La nota había sido escrita con la caligrafía semilegible de Pollard que Leaphorn ya conocía:

«Jefe: en Flagstaff me he enterado de cosas sobre la infección de Nez. Creo que nos han mentido. Voy a Yells Back, a coger pulgas para averiguarlo. Se lo contaré cuando regrese. Pollard».

Leaphorn levantó la mirada de la nota y la dirigió hacia Krause, que estaba esperando su reacción, con cara de arrepentido.
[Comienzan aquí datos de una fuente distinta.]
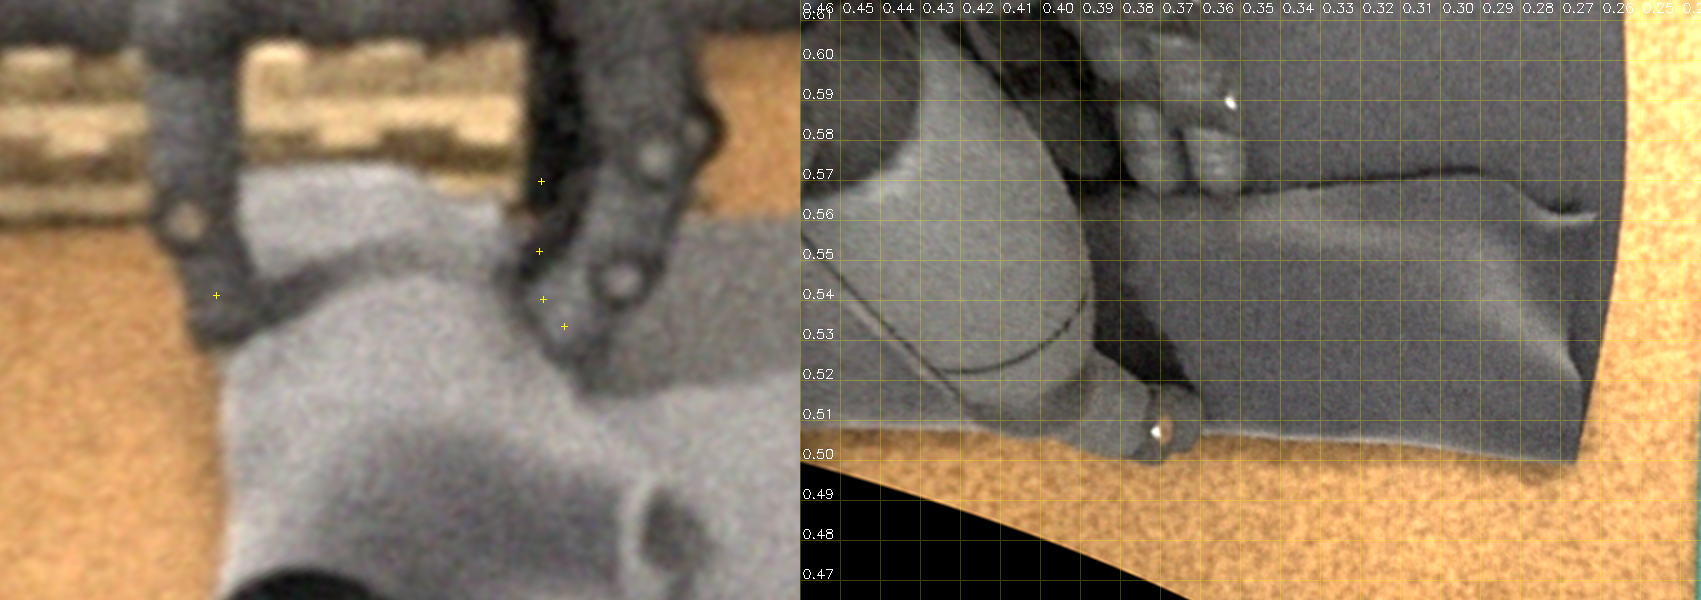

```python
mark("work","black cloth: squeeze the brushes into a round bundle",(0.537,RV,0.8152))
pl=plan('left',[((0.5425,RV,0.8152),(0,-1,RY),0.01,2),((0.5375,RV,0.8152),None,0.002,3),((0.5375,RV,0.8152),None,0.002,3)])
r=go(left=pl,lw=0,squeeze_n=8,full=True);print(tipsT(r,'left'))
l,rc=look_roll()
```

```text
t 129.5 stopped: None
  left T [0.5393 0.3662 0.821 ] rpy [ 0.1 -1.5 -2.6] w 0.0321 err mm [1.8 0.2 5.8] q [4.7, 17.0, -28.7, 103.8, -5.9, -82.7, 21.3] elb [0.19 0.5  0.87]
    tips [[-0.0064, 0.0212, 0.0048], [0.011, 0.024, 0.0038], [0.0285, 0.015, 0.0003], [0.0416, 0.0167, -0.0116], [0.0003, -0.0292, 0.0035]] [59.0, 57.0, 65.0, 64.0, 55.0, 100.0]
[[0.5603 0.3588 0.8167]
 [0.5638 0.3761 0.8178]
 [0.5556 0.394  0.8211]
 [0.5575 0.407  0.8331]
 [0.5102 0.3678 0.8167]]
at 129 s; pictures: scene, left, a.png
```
—Sabiendo lo que ahora sé, veo que debería haberme preocupado antes, cuando Catherine no regresó. Pero, maldita sea, siempre hacía las cosas y luego me las explicaba. Si es que me las explicaba. Por ejemplo. Yo no sabía dónde había estado el día anterior. Ella no me dijo que se iría a Flagstaff, ni por qué —se encogió de hombros y negó con la cabeza—. Así que supuse que se había largado a cualquier otro sitio.

—Me pregunto por qué no le dijo que iba a dejar el empleo.

Krause se quedó mirándole.

—No creo que fuera a dejarlo. ¿Le contó a su tía el motivo?

—Deduje que era por algo relacionado con usted.

Krause había pasado muchos veranos al sol, pero ahora parecía pálido y tenso.

—¿Qué motivo relacionado conmigo?

—No lo sé —admitió Leaphorn—. No precisó más.

—Bueno, nunca nos llevamos demasiado bien.

Y diciendo esto, Krause empezó a meter su equipo en la camioneta. Su camiseta sudada decía: apoya a la ciencia: abraza a un herpetólogo.